– Не знаю. Верно, пустят. Подробности потом. Сейчас начинается заседание…
Обстановка в штадиве переменилась. Не ослабляя зоркости, не выпуская оружия, все, однако ж, стали спокойней. Ждали нас. А мы заседали. И только глубокой ночью прискакали в штадив – измученные, усталые, с лицами серыми от пыли, от нервности, от бессонных ночей…

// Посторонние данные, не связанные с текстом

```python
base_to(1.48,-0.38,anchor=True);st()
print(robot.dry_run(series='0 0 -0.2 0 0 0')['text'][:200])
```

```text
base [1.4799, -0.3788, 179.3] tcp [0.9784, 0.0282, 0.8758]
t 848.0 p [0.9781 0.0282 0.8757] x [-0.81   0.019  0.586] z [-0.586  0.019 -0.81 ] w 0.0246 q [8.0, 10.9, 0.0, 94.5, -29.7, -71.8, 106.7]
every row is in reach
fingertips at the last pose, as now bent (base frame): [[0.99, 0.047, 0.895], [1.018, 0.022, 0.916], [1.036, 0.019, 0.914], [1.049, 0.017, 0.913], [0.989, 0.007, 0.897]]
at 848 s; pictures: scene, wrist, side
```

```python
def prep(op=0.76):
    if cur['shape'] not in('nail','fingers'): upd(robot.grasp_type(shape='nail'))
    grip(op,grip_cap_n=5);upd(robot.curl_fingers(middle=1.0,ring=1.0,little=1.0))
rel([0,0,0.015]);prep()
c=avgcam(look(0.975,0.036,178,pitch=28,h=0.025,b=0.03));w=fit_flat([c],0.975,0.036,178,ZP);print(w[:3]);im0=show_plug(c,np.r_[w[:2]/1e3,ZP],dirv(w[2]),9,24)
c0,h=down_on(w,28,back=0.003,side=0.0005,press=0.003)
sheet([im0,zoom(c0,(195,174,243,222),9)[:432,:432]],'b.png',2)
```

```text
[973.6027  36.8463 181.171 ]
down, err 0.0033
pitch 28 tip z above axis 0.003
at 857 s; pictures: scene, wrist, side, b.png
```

Обрадованные друзья встречали у входа, до боли сжимали руки:
– Живы… Живы… А мы уж думали…
Так гурьбой прошли в комнату, там открыли экстренное заседанье.
Всего два вопроса:
Первый – успокоить дивизию и область.
Второй – переговоры с Ташкентом.
Тут разговоров было немного: набросали приказ, позаботились, чтоб он срочно и всюду мог попасть.
ПРИКАЗ
Военного Совета 3-й Туркестанской дивизии
Гарнизоном гор. Верного было предложено создать орган власти, которому подчинялись бы все военные и гражданские областные организации. После того как гарнизоном занята была крепость, там организовался Боевой революционный совет. В результате переговоров Военсовета дивизии, Боевого ревкома крепости и других организаций выяснилось, что причиной всего происшедшего был целый ряд недоразумений, окончательно ныне выясненных и ликвидированных. Военный совет дивизии, Боеревком крепости и Облревком пришли к полному и дружному соглашению на следующих основаниях: во главе дивизии, как прежде, стоит Военсовет дивизии, объединившийся с Боеревкомом крепости, а в Об. ревком добавлено от гарнизона 5 представителей.
Все провокационные слухи о бесчинствах, грабежах, кровопролитии и пр. являются подлой выдумкой наших врагов, и всем честным гражданам предлагается всемерно с ними бороться, а виновные будут немедленно предаваться суду по законам военного времени.
Предвоенсовета Фурманов.
Тов. председателя Чеусов.
За секретаря Щукин.
Надо было торопиться бросить этот приказ в массу, только больше волнующуюся от неведенья, надо было известить, что «договорились», что «все благополучно», и т. д. и т. д., ибо уже издалека прилетели слухи, будто в Верном разгром, резня, непрерывные бои… Эти слухи подогревали, подталкивали нерешительных, накаляли атмосферу и без того горячо накаленную.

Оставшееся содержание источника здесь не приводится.